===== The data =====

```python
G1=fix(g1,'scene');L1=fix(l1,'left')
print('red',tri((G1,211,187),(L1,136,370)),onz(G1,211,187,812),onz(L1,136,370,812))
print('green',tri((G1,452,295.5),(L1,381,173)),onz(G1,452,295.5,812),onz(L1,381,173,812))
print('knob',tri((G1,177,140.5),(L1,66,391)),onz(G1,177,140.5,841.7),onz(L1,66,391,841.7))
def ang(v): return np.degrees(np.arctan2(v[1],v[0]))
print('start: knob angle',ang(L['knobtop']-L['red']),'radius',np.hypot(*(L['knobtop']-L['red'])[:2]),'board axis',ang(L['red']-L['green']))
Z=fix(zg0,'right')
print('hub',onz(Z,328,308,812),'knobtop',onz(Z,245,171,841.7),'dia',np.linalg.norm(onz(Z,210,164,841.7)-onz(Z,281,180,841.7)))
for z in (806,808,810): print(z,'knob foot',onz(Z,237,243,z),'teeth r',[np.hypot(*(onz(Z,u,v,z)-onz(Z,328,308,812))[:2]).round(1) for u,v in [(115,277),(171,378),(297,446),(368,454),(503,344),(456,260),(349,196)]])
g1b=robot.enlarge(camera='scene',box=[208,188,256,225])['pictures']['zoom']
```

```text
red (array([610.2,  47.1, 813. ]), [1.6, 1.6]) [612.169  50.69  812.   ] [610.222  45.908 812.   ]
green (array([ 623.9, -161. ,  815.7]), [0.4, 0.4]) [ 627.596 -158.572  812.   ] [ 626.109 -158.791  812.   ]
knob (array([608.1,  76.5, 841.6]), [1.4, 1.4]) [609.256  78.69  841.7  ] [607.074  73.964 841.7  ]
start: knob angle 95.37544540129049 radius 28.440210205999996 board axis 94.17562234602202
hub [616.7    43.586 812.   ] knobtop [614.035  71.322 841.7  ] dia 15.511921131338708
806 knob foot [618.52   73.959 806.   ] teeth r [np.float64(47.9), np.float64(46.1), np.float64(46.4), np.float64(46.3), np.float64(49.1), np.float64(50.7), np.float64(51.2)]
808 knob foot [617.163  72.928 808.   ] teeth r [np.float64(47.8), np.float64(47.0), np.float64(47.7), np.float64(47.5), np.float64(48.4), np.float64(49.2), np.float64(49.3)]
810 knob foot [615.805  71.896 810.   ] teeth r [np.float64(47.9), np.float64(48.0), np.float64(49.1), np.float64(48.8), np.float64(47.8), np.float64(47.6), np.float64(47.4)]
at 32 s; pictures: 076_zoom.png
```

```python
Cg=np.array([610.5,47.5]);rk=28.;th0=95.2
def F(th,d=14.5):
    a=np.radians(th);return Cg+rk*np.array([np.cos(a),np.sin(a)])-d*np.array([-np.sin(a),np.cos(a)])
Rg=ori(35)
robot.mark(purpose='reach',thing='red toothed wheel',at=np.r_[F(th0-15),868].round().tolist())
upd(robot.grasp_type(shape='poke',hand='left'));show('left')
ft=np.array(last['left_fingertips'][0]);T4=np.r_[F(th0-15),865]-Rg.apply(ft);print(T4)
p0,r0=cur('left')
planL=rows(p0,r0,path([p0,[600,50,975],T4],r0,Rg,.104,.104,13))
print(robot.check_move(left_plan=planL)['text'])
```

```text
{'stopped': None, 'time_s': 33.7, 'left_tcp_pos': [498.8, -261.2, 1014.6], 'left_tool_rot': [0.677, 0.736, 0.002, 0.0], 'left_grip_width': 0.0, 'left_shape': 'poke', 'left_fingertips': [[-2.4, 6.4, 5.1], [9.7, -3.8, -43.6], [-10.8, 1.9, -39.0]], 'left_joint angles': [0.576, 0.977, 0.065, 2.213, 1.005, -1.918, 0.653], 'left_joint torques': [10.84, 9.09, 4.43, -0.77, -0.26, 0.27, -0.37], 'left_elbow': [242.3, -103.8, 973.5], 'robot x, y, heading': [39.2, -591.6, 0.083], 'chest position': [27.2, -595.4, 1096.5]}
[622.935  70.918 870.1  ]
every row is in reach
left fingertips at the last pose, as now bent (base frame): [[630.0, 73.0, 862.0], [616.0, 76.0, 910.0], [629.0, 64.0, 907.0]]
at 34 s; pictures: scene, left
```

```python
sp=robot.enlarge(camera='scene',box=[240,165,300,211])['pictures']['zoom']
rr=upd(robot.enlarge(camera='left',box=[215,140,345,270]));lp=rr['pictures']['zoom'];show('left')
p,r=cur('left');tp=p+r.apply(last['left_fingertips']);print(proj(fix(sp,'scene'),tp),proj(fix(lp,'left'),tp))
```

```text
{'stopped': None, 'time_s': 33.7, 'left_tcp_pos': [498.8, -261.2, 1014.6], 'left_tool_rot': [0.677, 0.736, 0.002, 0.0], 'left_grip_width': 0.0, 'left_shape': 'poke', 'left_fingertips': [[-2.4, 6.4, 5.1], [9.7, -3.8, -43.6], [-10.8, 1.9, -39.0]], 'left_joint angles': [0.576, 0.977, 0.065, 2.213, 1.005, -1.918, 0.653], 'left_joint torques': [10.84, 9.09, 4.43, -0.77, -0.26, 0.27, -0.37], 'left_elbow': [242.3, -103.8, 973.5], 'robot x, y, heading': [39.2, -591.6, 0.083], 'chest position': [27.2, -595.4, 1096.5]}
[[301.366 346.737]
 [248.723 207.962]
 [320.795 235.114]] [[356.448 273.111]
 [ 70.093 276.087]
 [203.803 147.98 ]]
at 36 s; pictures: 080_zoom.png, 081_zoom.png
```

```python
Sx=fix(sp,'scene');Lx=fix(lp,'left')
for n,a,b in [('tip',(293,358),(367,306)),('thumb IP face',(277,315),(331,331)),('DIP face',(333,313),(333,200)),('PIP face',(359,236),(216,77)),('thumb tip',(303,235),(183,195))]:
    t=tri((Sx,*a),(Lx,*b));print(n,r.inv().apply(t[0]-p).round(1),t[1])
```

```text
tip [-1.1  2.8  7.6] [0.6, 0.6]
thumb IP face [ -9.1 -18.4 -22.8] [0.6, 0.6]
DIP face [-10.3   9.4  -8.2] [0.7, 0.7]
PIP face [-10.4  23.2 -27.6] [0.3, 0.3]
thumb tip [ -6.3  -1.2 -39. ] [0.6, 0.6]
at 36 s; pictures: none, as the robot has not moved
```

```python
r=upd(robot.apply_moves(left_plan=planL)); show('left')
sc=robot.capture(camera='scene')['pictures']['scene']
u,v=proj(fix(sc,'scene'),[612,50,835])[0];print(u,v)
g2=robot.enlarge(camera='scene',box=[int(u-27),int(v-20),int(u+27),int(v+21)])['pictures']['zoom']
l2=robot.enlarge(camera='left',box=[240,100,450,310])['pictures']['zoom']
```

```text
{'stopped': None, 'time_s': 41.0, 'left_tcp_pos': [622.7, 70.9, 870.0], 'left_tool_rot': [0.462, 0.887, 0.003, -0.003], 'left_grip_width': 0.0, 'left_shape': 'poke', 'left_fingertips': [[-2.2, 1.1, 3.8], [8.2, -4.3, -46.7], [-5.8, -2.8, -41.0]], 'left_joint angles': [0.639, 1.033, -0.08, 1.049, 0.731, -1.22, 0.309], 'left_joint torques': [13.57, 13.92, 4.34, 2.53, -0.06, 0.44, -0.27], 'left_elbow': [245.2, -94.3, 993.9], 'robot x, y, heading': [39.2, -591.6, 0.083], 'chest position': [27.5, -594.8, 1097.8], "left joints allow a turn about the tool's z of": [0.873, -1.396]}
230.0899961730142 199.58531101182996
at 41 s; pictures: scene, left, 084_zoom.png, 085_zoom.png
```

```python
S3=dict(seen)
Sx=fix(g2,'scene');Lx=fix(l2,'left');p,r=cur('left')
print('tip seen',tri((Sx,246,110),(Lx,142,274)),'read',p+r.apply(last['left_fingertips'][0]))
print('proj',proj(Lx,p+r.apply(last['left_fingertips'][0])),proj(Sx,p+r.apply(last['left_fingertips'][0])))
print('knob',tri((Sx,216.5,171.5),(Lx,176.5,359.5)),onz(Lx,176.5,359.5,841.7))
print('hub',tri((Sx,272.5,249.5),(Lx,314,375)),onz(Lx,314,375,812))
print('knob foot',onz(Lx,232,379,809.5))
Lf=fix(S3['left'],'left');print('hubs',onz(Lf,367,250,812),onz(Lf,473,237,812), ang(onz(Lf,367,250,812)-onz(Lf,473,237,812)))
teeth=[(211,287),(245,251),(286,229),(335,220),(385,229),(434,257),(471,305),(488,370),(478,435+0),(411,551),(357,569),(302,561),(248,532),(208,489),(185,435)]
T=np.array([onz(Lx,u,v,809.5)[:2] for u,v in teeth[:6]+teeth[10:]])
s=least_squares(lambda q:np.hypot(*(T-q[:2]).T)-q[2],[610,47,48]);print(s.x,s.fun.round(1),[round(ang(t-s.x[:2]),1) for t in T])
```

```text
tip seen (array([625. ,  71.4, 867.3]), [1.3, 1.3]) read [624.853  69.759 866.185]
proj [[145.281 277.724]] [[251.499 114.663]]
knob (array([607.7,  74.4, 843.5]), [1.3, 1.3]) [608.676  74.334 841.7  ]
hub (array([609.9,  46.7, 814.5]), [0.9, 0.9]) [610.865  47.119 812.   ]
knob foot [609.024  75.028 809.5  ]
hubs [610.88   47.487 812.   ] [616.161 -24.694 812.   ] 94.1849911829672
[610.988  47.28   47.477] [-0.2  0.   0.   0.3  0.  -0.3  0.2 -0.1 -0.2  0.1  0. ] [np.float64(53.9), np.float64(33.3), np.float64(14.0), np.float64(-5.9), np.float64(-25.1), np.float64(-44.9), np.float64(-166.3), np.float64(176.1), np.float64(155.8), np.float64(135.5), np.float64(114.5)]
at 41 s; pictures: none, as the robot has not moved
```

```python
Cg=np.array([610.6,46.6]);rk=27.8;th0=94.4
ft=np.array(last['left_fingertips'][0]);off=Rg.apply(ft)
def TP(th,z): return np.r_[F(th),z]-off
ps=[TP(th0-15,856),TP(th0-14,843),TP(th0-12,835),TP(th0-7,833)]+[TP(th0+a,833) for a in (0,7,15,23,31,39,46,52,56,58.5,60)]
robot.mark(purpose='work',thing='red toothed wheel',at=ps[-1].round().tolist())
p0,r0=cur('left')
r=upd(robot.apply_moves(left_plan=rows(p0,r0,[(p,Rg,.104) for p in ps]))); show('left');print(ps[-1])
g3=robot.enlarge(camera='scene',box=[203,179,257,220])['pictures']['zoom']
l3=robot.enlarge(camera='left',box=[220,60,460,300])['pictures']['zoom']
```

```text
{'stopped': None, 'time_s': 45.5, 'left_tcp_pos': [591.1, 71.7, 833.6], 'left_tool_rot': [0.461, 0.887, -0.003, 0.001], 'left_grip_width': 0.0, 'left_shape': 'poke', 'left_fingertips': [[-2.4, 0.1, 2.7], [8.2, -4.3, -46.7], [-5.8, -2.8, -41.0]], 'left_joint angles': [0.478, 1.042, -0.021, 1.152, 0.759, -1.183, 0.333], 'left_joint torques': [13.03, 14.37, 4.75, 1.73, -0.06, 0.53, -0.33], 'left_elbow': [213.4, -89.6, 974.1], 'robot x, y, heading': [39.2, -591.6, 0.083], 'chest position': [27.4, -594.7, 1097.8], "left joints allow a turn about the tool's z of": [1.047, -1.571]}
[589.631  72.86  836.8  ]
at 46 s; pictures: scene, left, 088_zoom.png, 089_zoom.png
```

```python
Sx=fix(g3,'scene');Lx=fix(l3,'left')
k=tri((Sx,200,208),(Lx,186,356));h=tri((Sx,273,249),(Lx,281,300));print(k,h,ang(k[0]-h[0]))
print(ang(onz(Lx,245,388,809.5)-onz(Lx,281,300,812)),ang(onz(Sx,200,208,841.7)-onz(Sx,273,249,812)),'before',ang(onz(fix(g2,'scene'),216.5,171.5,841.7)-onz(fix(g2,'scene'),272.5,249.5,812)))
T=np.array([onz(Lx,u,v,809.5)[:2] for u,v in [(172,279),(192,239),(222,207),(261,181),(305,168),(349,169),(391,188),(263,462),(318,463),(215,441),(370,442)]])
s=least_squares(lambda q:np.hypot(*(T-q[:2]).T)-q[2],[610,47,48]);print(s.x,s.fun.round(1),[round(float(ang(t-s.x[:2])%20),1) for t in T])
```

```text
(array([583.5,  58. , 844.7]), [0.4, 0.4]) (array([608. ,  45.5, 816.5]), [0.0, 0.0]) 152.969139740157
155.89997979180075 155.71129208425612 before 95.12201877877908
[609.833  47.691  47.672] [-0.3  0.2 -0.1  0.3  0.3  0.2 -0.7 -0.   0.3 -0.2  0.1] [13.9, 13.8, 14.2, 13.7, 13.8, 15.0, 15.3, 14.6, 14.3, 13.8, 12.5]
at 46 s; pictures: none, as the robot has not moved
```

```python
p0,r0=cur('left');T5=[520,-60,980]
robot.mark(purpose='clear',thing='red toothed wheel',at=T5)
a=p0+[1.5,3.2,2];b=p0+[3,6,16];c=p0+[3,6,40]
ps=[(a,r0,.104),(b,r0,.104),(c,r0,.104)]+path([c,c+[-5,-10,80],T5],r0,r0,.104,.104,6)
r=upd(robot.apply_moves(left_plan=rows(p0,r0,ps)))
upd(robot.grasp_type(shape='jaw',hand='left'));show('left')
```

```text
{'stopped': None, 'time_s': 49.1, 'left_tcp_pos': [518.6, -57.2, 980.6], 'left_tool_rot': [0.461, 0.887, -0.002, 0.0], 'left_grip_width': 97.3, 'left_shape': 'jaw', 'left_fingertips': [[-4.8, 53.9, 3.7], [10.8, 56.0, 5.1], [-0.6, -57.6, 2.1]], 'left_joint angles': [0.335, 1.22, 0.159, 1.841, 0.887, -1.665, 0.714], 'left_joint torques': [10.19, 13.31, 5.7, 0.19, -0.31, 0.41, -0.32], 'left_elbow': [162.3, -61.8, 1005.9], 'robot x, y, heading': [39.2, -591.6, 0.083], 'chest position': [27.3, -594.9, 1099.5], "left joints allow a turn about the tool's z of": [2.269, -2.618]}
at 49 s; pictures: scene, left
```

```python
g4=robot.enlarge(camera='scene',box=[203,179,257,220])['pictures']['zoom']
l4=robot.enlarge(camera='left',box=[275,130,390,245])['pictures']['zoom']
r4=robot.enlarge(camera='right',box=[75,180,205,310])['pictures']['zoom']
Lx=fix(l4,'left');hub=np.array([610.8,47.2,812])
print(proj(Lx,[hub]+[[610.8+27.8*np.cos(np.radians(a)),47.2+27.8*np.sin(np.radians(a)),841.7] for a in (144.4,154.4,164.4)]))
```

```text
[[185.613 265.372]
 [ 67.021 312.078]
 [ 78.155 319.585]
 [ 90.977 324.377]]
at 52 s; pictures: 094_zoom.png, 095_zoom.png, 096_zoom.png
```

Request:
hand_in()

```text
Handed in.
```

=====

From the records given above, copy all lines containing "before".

print(ang(onz(Lx,245,388,809.5)-onz(Lx,281,300,812)),ang(onz(Sx,200,208,841.7)-onz(Sx,273,249,812)),'before',ang(onz(fix(g2,'scene'),216.5,171.5,841.7)-onz(fix(g2,'scene'),272.5,249.5,812)))
155.89997979180075 155.71129208425612 before 95.12201877877908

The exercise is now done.